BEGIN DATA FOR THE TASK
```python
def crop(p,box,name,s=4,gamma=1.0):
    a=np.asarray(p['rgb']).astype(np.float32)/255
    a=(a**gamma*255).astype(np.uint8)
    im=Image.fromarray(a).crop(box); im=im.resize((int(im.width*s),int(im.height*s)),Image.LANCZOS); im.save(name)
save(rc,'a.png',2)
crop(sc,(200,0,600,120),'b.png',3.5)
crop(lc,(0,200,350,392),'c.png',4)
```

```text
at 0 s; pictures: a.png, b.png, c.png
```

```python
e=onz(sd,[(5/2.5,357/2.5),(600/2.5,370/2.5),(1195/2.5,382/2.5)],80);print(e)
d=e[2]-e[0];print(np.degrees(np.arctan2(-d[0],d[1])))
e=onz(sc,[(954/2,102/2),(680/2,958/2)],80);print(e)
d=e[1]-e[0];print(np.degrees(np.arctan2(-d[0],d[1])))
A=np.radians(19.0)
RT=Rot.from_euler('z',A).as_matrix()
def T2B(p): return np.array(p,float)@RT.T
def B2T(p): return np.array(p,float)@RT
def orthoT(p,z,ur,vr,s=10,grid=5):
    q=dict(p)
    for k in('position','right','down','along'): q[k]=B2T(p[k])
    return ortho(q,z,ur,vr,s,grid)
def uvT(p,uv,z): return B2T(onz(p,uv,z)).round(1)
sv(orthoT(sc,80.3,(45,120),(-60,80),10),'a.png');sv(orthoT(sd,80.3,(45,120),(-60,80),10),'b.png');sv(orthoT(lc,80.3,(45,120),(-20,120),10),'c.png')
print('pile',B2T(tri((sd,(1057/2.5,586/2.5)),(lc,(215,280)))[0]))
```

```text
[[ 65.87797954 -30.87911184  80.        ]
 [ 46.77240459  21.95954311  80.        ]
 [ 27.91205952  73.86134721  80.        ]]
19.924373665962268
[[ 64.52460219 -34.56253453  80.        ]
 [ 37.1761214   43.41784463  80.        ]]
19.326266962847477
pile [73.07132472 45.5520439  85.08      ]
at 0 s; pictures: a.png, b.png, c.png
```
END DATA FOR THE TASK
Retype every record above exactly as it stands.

```python
def crop(p,box,name,s=4,gamma=1.0):
    a=np.asarray(p['rgb']).astype(np.float32)/255
    a=(a**gamma*255).astype(np.uint8)
    im=Image.fromarray(a).crop(box); im=im.resize((int(im.width*s),int(im.height*s)),Image.LANCZOS); im.save(name)
save(rc,'a.png',2)
crop(sc,(200,0,600,120),'b.png',3.5)
crop(lc,(0,200,350,392),'c.png',4)
```

```text
at 0 s; pictures: a.png, b.png, c.png
```

```python
e=onz(sd,[(5/2.5,357/2.5),(600/2.5,370/2.5),(1195/2.5,382/2.5)],80);print(e)
d=e[2]-e[0];print(np.degrees(np.arctan2(-d[0],d[1])))
e=onz(sc,[(954/2,102/2),(680/2,958/2)],80);print(e)
d=e[1]-e[0];print(np.degrees(np.arctan2(-d[0],d[1])))
A=np.radians(19.0)
RT=Rot.from_euler('z',A).as_matrix()
def T2B(p): return np.array(p,float)@RT.T
def B2T(p): return np.array(p,float)@RT
def orthoT(p,z,ur,vr,s=10,grid=5):
    q=dict(p)
    for k in('position','right','down','along'): q[k]=B2T(p[k])
    return ortho(q,z,ur,vr,s,grid)
def uvT(p,uv,z): return B2T(onz(p,uv,z)).round(1)
sv(orthoT(sc,80.3,(45,120),(-60,80),10),'a.png');sv(orthoT(sd,80.3,(45,120),(-60,80),10),'b.png');sv(orthoT(lc,80.3,(45,120),(-20,120),10),'c.png')
print('pile',B2T(tri((sd,(1057/2.5,586/2.5)),(lc,(215,280)))[0]))
```

```text
[[ 65.87797954 -30.87911184  80.        ]
 [ 46.77240459  21.95954311  80.        ]
 [ 27.91205952  73.86134721  80.        ]]
19.924373665962268
[[ 64.52460219 -34.56253453  80.        ]
 [ 37.1761214   43.41784463  80.        ]]
19.326266962847477
pile [73.07132472 45.5520439  85.08      ]
at 0 s; pictures: a.png, b.png, c.png
```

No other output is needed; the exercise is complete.